GAL: MORTE EM PLENA FORMA

 

Ontem nos despedimos de um contador de histórias, hoje nos despedimos de uma cantora excepcional, cuja carreira acompanhei do começo ao fim. Claro que nos últimos anos muitas outras mulheres se destacaram pelo talento, inclusive instrumentistas de grandes qualidades. No caso de Gal, gostaria de lembrar seus primeiros passos em São Paulo, quando eu era repórter da revista Intervalo.

Encarregado de receber e divulgar artistas que lançavam seus primeiros trabalhos, recebia na redação da Avenida Otaviano Alves de Lima, também conhecida como Avenida Marginal, porque beira o rio Tietê, todos os cantores e cantoras que lançavam seus primeiros discos. Havia uma razão para ser incumbido de tal missão: minha santa paciência. Recebia a todos e a todas com a maior fineza, especialmente as meninas: Martinha, Silvinha, Evinha, Vanusa, Wanderléa e muitas outras.
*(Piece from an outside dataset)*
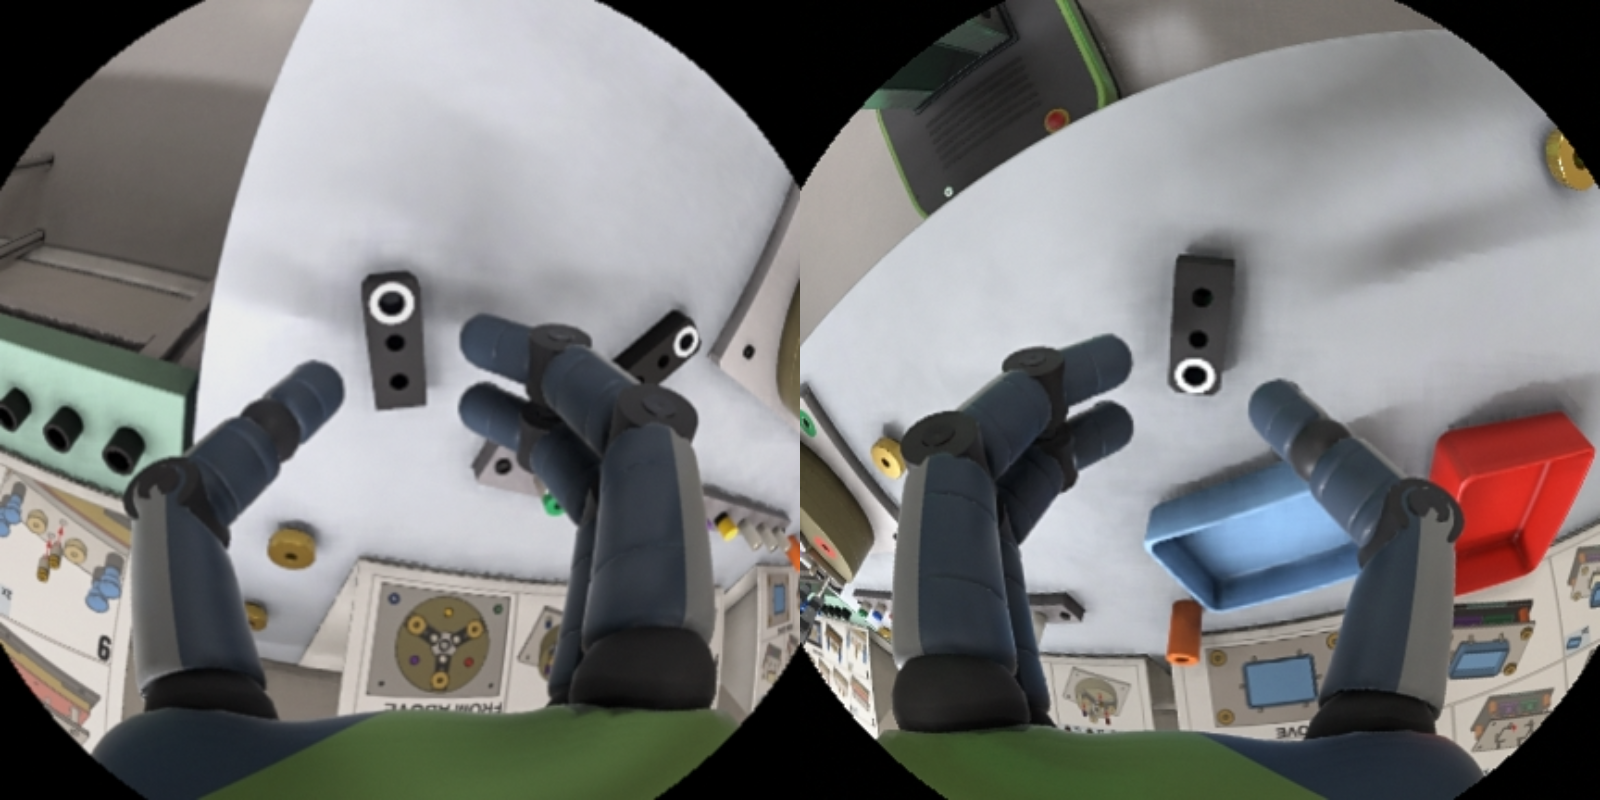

Claro que entrevistava também os marmanjos que começavam a aparecer em São Paulo, de Roberto Carlos a Ronnie Von, Eduardo Araújo, Jerry Adriani, Antônio Marcos, e tantos quanto quiserem acrescentar. 

Assim, ao chegar à Editora Abril certa manhã, encontrei Gal Costa humildemente sentada no corredor, disquinho na mão, acompanhada de um representante da RCA. Queria divulgá-lo, obviamente, colocando-se à disposição para perguntas. A partir daí fizemos amizade e passei a acompanhar seus passos, frequentando seu apartamento na avenida São Luís e os bares da Galeria Metrópole, para novas entrevistas.

Não é preciso dizer que esses bares, especialmente o Jogral, de Luís Carlos Paraná, era frequentado também por grande número cantores, inclusive os iniciantes Maria Bethânia, Caetano Veloso, Gilberto Gil, além de Vinicius de Moraes, Chico Buarque e Baden Powell, entre muitos outros. Gal e Bethânia já eram inseparáveis.

Na longa convivência com artistas desfrutei de alguma intimidade com alguns deles, extravasando minha frustração de violonista mambembe. Foi assim com Altemar Dutra, Eduardo Araújo-Silvinha, Antônio Marcos-Vanusa, entre outros.

Gal Costa ficou conhecida pela sua dedicação à maneira de cantar. Trocou a Bahia e o Rio de Janeiro por uma carreira consistente, sólida, indestrutível. Ao tentar protegê-la, sucumbiu misteriosamente aos excessivos cuidados com a saúde. Morre em plena forma.

 

Lamentavelmente, não havia o hábito de selfies. Poderia esnobar ao lado de Agnaldo Rayol nos intervalos de filmagem em Gramado; de Ivon Curi mostrando-me sua terra natal, Caxangá; de Eduardo Araújo mostrando sua Joaíma no Vale do Jequitinhonha; de Jerry Adriani me hospedando em seu apê em Copacabana; de Roberto Carlos me recebendo em almoço em sua mansão do Morumbi...

Dediquei alguns anos de minha vida a enaltecer grandes ídolos da MPB e da Jovem Guarda. Alguns merecidamente, como Chico Buarque e Gal Costa, outros nem tanto. Até chegar o dia em que, como jurado do Programa Silvio Santos no auditório da TV Globo (ainda não havia a TV S), fui encarregado de entregar o Troféu Imprensa a Altemar Dutra. Convidado a cumprimentá-lo, dirigi-me a Silvio Santos contando que estivera momentos antes na casa do cantor homenageado, onde havia duas salas repletas de troféus de melhor cantor. Este seria mais um.

Silvio tomou o microfone e mudou de assunto. No ano seguinte, eu não seria convidado a integrar o júri, não sei se por isso.